April 10, 200818 yr I upgraded my home network to gigabit and I am very pleased with the results. I am using a non-parity array right now, and my writes went from ~8MBps to ~32MBps. I am happy with these numbers, but I was wondering if jumbo frames could improve it even more. What can I say, I'm greedy! Right now, here is my setup: NetGear GS108 switch, supports up to 9K JF (its unmanaged, so there's no config--it's just suppose to "work"...) unRAID (v4.3 beta6), NetGear GA311 (Realteak 8169), supports 7500 JF HTPC, NetGear GA311 (Realtek 8169), supports 7500 JF Den PC, Marvel Yukon gigabit, supports 1500, 4500, and 9K (it's a drop down box--does not have a "7500" option) I also have 2 older PCs using integrated 10/100 NICs, and I would assume they don't even support jumbo frames. However, I don't really care about improving performance on those machines--just maintaining connectivity. So assuming I can enable jumbo frames on unRAID, my follow-on question is: Will using jumbo frames on the unRAID server and 2 main PCs cause problems talking to PCs that aren't using it? In other words, are jumbo frames an all or nothing proposition?

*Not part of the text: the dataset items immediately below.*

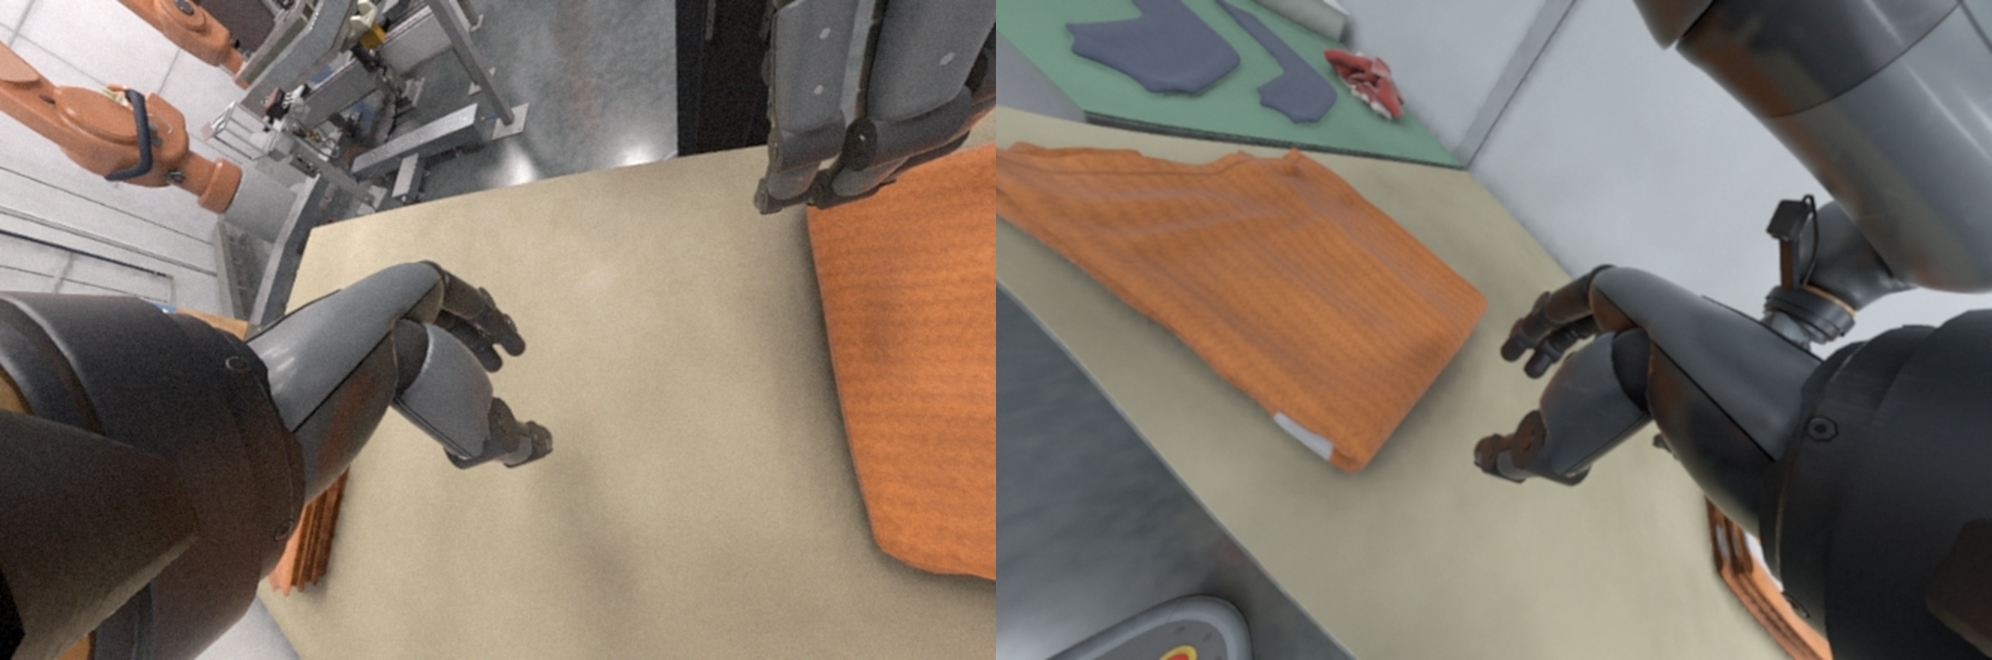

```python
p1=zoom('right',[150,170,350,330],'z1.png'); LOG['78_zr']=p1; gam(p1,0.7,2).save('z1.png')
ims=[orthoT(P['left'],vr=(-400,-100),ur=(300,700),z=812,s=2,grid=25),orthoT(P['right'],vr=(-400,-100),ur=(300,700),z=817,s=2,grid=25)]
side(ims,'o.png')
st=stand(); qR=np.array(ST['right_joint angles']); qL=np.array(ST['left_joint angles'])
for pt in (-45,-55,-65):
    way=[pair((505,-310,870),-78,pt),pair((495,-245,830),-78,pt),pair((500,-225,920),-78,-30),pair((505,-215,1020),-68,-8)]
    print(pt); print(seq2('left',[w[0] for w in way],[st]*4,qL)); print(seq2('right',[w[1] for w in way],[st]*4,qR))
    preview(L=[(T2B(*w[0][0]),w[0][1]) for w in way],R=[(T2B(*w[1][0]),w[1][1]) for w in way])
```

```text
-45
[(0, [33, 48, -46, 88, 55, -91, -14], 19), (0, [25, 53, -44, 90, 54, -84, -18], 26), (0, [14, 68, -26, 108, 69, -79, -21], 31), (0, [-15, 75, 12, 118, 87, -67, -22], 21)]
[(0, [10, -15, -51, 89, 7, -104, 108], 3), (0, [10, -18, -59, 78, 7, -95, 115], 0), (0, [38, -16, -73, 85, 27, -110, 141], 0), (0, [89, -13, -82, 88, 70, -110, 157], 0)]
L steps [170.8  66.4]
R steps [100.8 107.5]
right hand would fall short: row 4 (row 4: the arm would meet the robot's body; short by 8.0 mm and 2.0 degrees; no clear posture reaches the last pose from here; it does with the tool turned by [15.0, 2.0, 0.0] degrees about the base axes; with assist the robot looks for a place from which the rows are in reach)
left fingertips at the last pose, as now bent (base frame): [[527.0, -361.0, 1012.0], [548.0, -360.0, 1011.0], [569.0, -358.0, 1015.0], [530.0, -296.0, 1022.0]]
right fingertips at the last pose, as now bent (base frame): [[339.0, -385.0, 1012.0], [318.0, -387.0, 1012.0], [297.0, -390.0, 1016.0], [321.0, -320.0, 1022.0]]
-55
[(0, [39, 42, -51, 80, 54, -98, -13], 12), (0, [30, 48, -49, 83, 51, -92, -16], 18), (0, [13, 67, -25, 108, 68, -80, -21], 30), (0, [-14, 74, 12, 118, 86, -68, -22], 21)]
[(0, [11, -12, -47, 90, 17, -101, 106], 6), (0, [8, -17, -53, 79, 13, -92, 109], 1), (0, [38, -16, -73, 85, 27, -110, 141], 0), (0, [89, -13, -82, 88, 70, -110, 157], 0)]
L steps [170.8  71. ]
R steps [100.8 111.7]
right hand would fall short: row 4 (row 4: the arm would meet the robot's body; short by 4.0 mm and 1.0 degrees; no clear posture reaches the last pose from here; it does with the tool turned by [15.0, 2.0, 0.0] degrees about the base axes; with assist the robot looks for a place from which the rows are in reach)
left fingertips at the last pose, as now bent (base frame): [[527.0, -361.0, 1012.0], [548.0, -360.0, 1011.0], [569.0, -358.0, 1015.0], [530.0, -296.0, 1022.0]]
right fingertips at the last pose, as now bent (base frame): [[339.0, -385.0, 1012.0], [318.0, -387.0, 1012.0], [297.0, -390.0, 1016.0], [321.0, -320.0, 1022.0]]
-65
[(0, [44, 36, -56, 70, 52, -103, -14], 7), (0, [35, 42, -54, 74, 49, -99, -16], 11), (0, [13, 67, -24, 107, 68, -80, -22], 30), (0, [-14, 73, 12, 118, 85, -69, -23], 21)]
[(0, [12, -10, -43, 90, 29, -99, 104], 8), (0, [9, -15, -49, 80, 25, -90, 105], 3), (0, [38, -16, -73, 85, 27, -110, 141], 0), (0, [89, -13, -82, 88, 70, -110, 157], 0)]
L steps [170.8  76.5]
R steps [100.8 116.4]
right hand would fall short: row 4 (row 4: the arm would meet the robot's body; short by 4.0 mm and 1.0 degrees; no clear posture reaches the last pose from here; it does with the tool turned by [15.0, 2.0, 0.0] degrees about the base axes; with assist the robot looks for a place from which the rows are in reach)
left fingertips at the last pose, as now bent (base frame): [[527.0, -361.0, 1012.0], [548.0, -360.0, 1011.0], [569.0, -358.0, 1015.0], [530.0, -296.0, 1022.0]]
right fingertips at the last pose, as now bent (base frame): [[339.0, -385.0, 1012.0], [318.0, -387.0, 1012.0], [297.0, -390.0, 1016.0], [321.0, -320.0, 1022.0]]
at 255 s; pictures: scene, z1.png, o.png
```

April 10, 200818 yr Every machine on the same network must be able to handle the same frame size. So no, it won't work. The only way to make it work without retrofitting all of your equipment with gigabit nics (which may not be feasible) is to get a switch that supports vlans. Basically your gigabit equipment is connected to one vlan, and everything else to another vlan (any gigabit equipment that does NOT support jumbo frames, must be lumped in the "everything else" category). You also need to find out the highest jumbo frame all of your gigabit equipment handles, then use the lowest one (so if you have five that handle 9K but one that can only handle 7K, you need to set it to 7K).

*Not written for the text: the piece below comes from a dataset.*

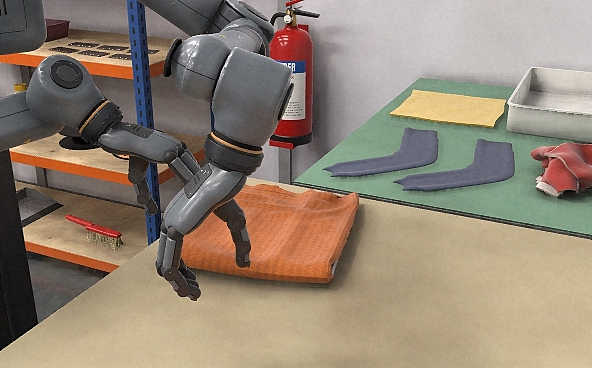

December 14, 200817 yr Even if they weren't a total BITCH to get and working, Jumbo frames are not going to get you squat on a local, unrouted subnet. Jumbo frames are a boon to WANs and routed subnets because the reduce interrupts and thus reduce CPU.... i.e. save you money by not having to upgrade your router horsepower. They improve throughput for a given rate of packet loss.... if you already have zero packet loss (typical on a local LAN) then a 9K MTU won't gain you anything perceptible. TCP is a windowing protocol, and uses a sliding window up to 64K (much larger than jumbo frames) that will already take advantage of your zero packet loss environment. Please see this post for an explanation of why you don't get what you expect out of Gigabit Ethernet. http://lime-technology.com/forum/index.php?topic=787.msg21068#msg21068 If you are pounding packets cross-country from LA to NY, jumbo frames can help as your latency is going to be at least 40 msec. On your local subnet, your latency is more like 2ms. None of you are trying to pass a billion packets per second and need big-bucks CPUs in your routers to do it.... so the CPU savings are meaningless.